Ero ufficialmente in difficoltà.
Avevo appena concluso una relazione di 6 mesi con qualcuno che mi piaceva davvero (amava?). Tutto quello che potevo fare era piangere, fare un pisolino, piangere e impegnarmi in comportamenti dannosi e autolesionisti.
Quando ci sentiamo a pezzi, fatti a pezzi, cerchiamo qualsiasi cosa per rimetterci insieme.
Il mio io mentalmente sano è uscito dalla finestra. Mi sentivo vuoto, solo, non amato e inutile, quindi ho fatto le cose in linea con il nuovo me.
Tuttavia, alla mia famiglia e ai miei amici, sembravo stare bene. mi sembrava normale. Felice, ottimista, produttivo e sano di mente, anche se non provavo nessuna di queste cose.
Quando siamo al nostro io più basso, è difficile prendere impegni per il benessere mentale. Ci sentiamo indegni. Ci sentiamo maledetti. Ci sentiamo vuoti, usati, patetici e una litania di altre emozioni negative.
Non siamo in grado di fare ciò che deve essere fatto o di impegnarci in un altro modo. Ci crogioliamo, indugiando nell’autocommiserazione finché non ci anneghiamo. Non c’è quasi nessun modo per salire.
Ma perché il mio istinto era quello di mascherarsi e nascondersi? Era la superdonna che c’era in me, la bambina condizionata a non piangere mai o ad avere bisogno. Sanguina da mille posti ma sorride comunque.
Per le ragazze nere tristi, a volte nascondiamo il nostro dolore. Cerchiamo di dipingere belle immagini per i nostri amici e la nostra famiglia.
Ci vestiremo bene per tutta la settimana e scivoleremo nella sciatteria durante il fine settimana. Indossiamo il trucco: fard per prendere vita e mascara per illuminare i nostri occhi gonfi. Non vediamo l’ora di lavare via le nostre mascherine.
Imitiamo la felicità in modo da non suonare i campanelli d’allarme, ma stiamo morendo dentro. Ogni giorno lottiamo per la nostra vita.
Il mondo dice alle ragazze nere tristi di tirarsi su. Le nostre emozioni non contano.
O siamo sottomessi o siamo arrabbiati: mai tristi, mai devastati, mai, mai bisognosi. Il mondo pensa che solo le donne bianche piangano. Il mondo crede che solo le donne bianche possano essere ferite e abbiano bisogno di sostegno.
Siamo imboccati di questa narrativa da bambini che “le ragazze grandi non piangono”. Si applica al nostro io di 6, 7, 8 anni perché a quel punto siamo già visti come donne, non ragazze.
Questo è per la ragazza nera con il cuore spezzato, quella che si fa male e non ha lo slancio per “rinforzarsi”. Per chi è ferito e rotto.
Come possiamo guarire di nuovo, se possiamo? Questo, amore mio, è per te.

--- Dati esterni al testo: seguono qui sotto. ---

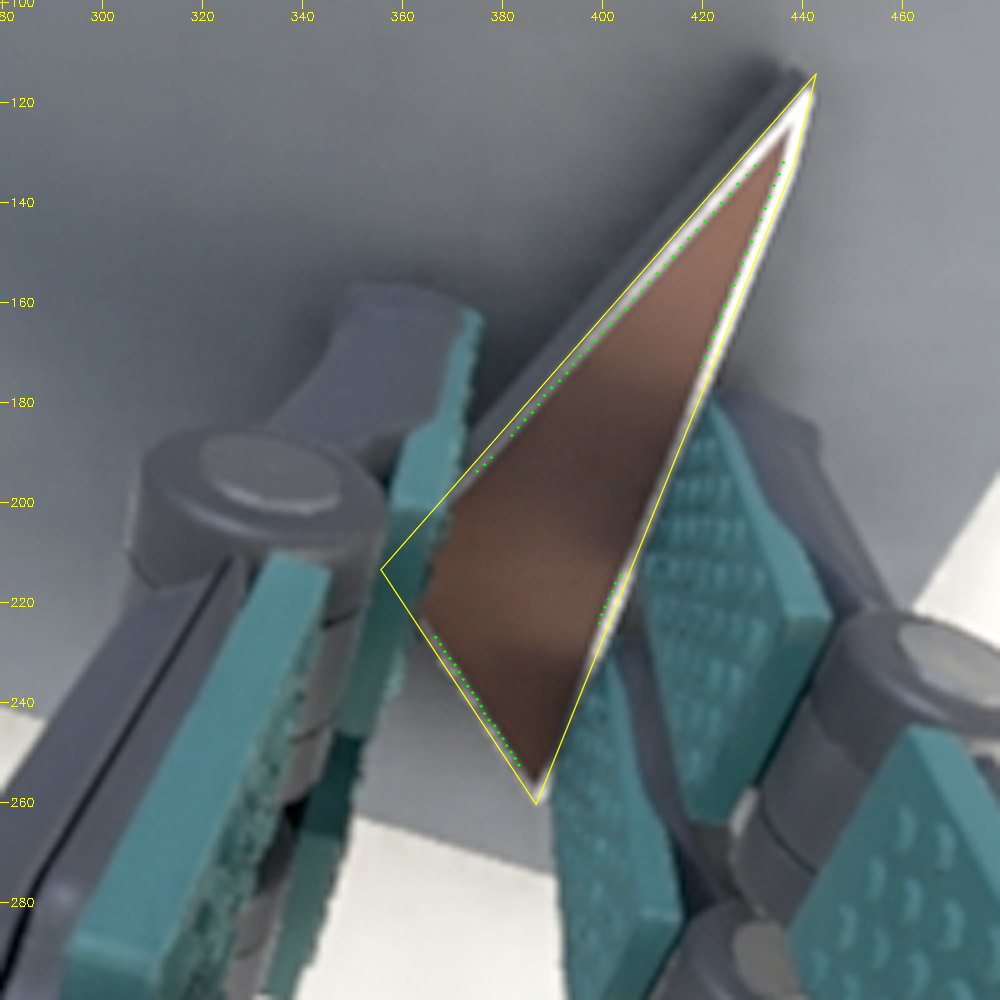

Mentre sedevo nel mio cuore infranto, cosa ho fatto per uscirne? Cosa può fare ciascuno di noi per emergere da sentimenti soffocanti?
Non è stato grazie al mio potere che improvvisamente ho deciso di smettere di essere depresso.
Ho dovuto sedermi nella mia vergogna. Ho dovuto sedermi nelle mie rovine. Solo nella devastazione avrei ritrovato la pace.
Sono stato umiliato dalla mia depressione esplosiva e ho trovato sollievo solo attraverso un trattamento e un intervento intensi.
Ora, mentre sto emergendo dall’altra parte, sono qui per imparare e crescere con tutti voi. Volevo scrivere una rubrica che mi desse la possibilità di guarire il mio cuore senza dover essere responsabile, senza dover essere produttivo o perfetto. Uno spazio scritto e sicuro per essere il mio io disordinato e complicato.
Ero Superwoman, cercavo di fare tutto mentre mi sentivo così marcio dentro.
Per ora, ho appeso il mio mantello e ho deciso di provare un modo diverso.
Questa colonna è per tutte le donne nere di una donna nera.
Stiamo parlando di tutto: depressione, ansia, sesso, amore, crepacuore, disturbi alimentari e tutto il resto. Se un argomento è tabù, lo sto coprendo. Niente è vietato. Tutto conta se è al servizio della salute mentale ed emotiva delle donne nere.
Una volta al mese, avrai mie notizie mentre racconto il mio percorso di salute mentale. Questa colonna è venerata e non ti darò altro che la “verità viscerale” come direbbe la signora Iyanla Vanzant.
Altre volte, organizzeremo tavole rotonde in cui potrai ascoltare come altre donne nere condividono i loro trionfi e le loro lotte in discussioni oneste e vulnerabili.
Questa colonna è dedicata a una quantità diversificata di prospettive.
Sono una donna nera, queer, malata di mente, ma c’è solo così tanto che la mia prospettiva cis, borghese, istruita all’università, fisicamente abile può capire. Quando la mia prospettiva non può competere, porterò altri che possano dire la loro verità al potere.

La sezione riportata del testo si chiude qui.